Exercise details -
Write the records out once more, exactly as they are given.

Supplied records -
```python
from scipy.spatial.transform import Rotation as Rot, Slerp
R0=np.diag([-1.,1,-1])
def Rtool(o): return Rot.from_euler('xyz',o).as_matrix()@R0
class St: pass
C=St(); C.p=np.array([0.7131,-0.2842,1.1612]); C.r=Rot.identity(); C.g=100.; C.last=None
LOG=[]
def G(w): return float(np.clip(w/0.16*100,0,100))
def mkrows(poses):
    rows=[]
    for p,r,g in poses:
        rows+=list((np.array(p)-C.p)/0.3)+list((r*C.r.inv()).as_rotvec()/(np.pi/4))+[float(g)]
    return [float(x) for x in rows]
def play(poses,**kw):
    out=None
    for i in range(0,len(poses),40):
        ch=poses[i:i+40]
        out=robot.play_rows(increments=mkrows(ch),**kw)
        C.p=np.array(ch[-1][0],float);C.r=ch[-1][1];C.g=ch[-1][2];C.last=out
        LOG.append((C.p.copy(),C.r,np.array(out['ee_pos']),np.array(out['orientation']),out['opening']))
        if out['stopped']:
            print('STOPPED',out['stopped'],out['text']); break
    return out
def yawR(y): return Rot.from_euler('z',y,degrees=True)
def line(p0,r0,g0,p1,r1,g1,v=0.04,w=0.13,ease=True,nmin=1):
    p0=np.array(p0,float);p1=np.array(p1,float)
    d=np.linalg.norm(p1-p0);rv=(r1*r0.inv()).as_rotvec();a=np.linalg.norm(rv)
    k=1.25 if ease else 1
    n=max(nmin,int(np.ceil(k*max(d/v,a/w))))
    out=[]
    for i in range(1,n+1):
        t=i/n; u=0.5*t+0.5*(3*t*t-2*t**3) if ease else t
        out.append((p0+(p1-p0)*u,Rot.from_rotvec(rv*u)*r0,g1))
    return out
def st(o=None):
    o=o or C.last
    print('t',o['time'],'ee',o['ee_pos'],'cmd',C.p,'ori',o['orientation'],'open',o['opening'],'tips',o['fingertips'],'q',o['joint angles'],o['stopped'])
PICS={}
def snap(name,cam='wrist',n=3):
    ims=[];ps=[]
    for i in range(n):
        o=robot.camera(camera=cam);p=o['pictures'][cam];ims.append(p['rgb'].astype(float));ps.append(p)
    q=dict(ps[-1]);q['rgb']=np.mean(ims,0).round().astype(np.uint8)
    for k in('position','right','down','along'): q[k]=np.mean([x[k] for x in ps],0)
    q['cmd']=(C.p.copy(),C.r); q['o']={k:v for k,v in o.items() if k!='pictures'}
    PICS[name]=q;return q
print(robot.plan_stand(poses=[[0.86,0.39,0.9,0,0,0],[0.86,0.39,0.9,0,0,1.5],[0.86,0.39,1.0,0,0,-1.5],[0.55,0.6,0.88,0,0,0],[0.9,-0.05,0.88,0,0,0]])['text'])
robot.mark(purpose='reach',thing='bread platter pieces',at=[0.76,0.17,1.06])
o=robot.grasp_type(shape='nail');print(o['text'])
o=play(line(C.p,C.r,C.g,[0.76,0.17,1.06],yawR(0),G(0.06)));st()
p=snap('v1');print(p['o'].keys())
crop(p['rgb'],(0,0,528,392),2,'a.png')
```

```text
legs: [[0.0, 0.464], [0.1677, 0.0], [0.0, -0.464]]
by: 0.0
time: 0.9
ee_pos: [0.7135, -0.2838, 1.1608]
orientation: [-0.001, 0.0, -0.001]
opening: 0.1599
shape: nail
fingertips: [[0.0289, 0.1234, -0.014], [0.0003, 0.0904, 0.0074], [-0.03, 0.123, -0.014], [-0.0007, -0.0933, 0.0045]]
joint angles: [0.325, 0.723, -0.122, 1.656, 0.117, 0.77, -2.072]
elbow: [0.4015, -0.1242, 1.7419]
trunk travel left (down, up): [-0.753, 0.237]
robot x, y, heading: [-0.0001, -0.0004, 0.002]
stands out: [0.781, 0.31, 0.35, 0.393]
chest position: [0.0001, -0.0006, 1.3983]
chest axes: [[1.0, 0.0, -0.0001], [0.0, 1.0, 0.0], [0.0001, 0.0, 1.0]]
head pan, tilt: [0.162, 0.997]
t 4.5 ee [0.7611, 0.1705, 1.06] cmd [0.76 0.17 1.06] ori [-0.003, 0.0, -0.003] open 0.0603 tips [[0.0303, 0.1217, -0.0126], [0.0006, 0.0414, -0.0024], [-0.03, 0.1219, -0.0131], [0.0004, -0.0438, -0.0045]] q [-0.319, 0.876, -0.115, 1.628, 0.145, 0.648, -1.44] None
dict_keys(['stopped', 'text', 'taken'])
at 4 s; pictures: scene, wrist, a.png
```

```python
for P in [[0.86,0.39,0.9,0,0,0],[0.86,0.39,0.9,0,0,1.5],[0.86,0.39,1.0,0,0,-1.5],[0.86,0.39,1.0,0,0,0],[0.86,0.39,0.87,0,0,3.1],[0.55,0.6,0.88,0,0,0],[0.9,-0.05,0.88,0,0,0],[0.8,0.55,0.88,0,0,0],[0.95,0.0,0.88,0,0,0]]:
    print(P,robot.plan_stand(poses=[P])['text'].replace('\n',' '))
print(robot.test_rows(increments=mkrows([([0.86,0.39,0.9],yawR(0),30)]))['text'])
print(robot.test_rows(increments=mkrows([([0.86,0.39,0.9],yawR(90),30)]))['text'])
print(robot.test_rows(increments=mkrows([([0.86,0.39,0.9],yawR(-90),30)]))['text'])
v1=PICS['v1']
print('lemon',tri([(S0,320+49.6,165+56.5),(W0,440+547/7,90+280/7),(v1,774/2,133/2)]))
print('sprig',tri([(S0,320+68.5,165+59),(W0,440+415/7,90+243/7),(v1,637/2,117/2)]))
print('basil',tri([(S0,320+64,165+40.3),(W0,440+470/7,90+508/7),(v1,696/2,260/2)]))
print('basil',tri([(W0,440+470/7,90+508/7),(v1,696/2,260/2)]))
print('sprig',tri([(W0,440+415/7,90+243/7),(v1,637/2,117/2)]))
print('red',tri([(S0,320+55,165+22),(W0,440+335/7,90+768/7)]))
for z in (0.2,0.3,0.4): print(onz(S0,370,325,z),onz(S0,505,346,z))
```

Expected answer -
```python
from scipy.spatial.transform import Rotation as Rot, Slerp
R0=np.diag([-1.,1,-1])
def Rtool(o): return Rot.from_euler('xyz',o).as_matrix()@R0
class St: pass
C=St(); C.p=np.array([0.7131,-0.2842,1.1612]); C.r=Rot.identity(); C.g=100.; C.last=None
LOG=[]
def G(w): return float(np.clip(w/0.16*100,0,100))
def mkrows(poses):
    rows=[]
    for p,r,g in poses:
        rows+=list((np.array(p)-C.p)/0.3)+list((r*C.r.inv()).as_rotvec()/(np.pi/4))+[float(g)]
    return [float(x) for x in rows]
def play(poses,**kw):
    out=None
    for i in range(0,len(poses),40):
        ch=poses[i:i+40]
        out=robot.play_rows(increments=mkrows(ch),**kw)
        C.p=np.array(ch[-1][0],float);C.r=ch[-1][1];C.g=ch[-1][2];C.last=out
        LOG.append((C.p.copy(),C.r,np.array(out['ee_pos']),np.array(out['orientation']),out['opening']))
        if out['stopped']:
            print('STOPPED',out['stopped'],out['text']); break
    return out
def yawR(y): return Rot.from_euler('z',y,degrees=True)
def line(p0,r0,g0,p1,r1,g1,v=0.04,w=0.13,ease=True,nmin=1):
    p0=np.array(p0,float);p1=np.array(p1,float)
    d=np.linalg.norm(p1-p0);rv=(r1*r0.inv()).as_rotvec();a=np.linalg.norm(rv)
    k=1.25 if ease else 1
    n=max(nmin,int(np.ceil(k*max(d/v,a/w))))
    out=[]
    for i in range(1,n+1):
        t=i/n; u=0.5*t+0.5*(3*t*t-2*t**3) if ease else t
        out.append((p0+(p1-p0)*u,Rot.from_rotvec(rv*u)*r0,g1))
    return out
def st(o=None):
    o=o or C.last
    print('t',o['time'],'ee',o['ee_pos'],'cmd',C.p,'ori',o['orientation'],'open',o['opening'],'tips',o['fingertips'],'q',o['joint angles'],o['stopped'])
PICS={}
def snap(name,cam='wrist',n=3):
    ims=[];ps=[]
    for i in range(n):
        o=robot.camera(camera=cam);p=o['pictures'][cam];ims.append(p['rgb'].astype(float));ps.append(p)
    q=dict(ps[-1]);q['rgb']=np.mean(ims,0).round().astype(np.uint8)
    for k in('position','right','down','along'): q[k]=np.mean([x[k] for x in ps],0)
    q['cmd']=(C.p.copy(),C.r); q['o']={k:v for k,v in o.items() if k!='pictures'}
    PICS[name]=q;return q
print(robot.plan_stand(poses=[[0.86,0.39,0.9,0,0,0],[0.86,0.39,0.9,0,0,1.5],[0.86,0.39,1.0,0,0,-1.5],[0.55,0.6,0.88,0,0,0],[0.9,-0.05,0.88,0,0,0]])['text'])
robot.mark(purpose='reach',thing='bread platter pieces',at=[0.76,0.17,1.06])
o=robot.grasp_type(shape='nail');print(o['text'])
o=play(line(C.p,C.r,C.g,[0.76,0.17,1.06],yawR(0),G(0.06)));st()
p=snap('v1');print(p['o'].keys())
crop(p['rgb'],(0,0,528,392),2,'a.png')
```

```text
legs: [[0.0, 0.464], [0.1677, 0.0], [0.0, -0.464]]
by: 0.0
time: 0.9
ee_pos: [0.7135, -0.2838, 1.1608]
orientation: [-0.001, 0.0, -0.001]
opening: 0.1599
shape: nail
fingertips: [[0.0289, 0.1234, -0.014], [0.0003, 0.0904, 0.0074], [-0.03, 0.123, -0.014], [-0.0007, -0.0933, 0.0045]]
joint angles: [0.325, 0.723, -0.122, 1.656, 0.117, 0.77, -2.072]
elbow: [0.4015, -0.1242, 1.7419]
trunk travel left (down, up): [-0.753, 0.237]
robot x, y, heading: [-0.0001, -0.0004, 0.002]
stands out: [0.781, 0.31, 0.35, 0.393]
chest position: [0.0001, -0.0006, 1.3983]
chest axes: [[1.0, 0.0, -0.0001], [0.0, 1.0, 0.0], [0.0001, 0.0, 1.0]]
head pan, tilt: [0.162, 0.997]
t 4.5 ee [0.7611, 0.1705, 1.06] cmd [0.76 0.17 1.06] ori [-0.003, 0.0, -0.003] open 0.0603 tips [[0.0303, 0.1217, -0.0126], [0.0006, 0.0414, -0.0024], [-0.03, 0.1219, -0.0131], [0.0004, -0.0438, -0.0045]] q [-0.319, 0.876, -0.115, 1.628, 0.145, 0.648, -1.44] None
dict_keys(['stopped', 'text', 'taken'])
at 4 s; pictures: scene, wrist, a.png
```

```python
for P in [[0.86,0.39,0.9,0,0,0],[0.86,0.39,0.9,0,0,1.5],[0.86,0.39,1.0,0,0,-1.5],[0.86,0.39,1.0,0,0,0],[0.86,0.39,0.87,0,0,3.1],[0.55,0.6,0.88,0,0,0],[0.9,-0.05,0.88,0,0,0],[0.8,0.55,0.88,0,0,0],[0.95,0.0,0.88,0,0,0]]:
    print(P,robot.plan_stand(poses=[P])['text'].replace('\n',' '))
print(robot.test_rows(increments=mkrows([([0.86,0.39,0.9],yawR(0),30)]))['text'])
print(robot.test_rows(increments=mkrows([([0.86,0.39,0.9],yawR(90),30)]))['text'])
print(robot.test_rows(increments=mkrows([([0.86,0.39,0.9],yawR(-90),30)]))['text'])
v1=PICS['v1']
print('lemon',tri([(S0,320+49.6,165+56.5),(W0,440+547/7,90+280/7),(v1,774/2,133/2)]))
print('sprig',tri([(S0,320+68.5,165+59),(W0,440+415/7,90+243/7),(v1,637/2,117/2)]))
print('basil',tri([(S0,320+64,165+40.3),(W0,440+470/7,90+508/7),(v1,696/2,260/2)]))
print('basil',tri([(W0,440+470/7,90+508/7),(v1,696/2,260/2)]))
print('sprig',tri([(W0,440+415/7,90+243/7),(v1,637/2,117/2)]))
print('red',tri([(S0,320+55,165+22),(W0,440+335/7,90+768/7)]))
for z in (0.2,0.3,0.4): print(onz(S0,370,325,z),onz(S0,505,346,z))
```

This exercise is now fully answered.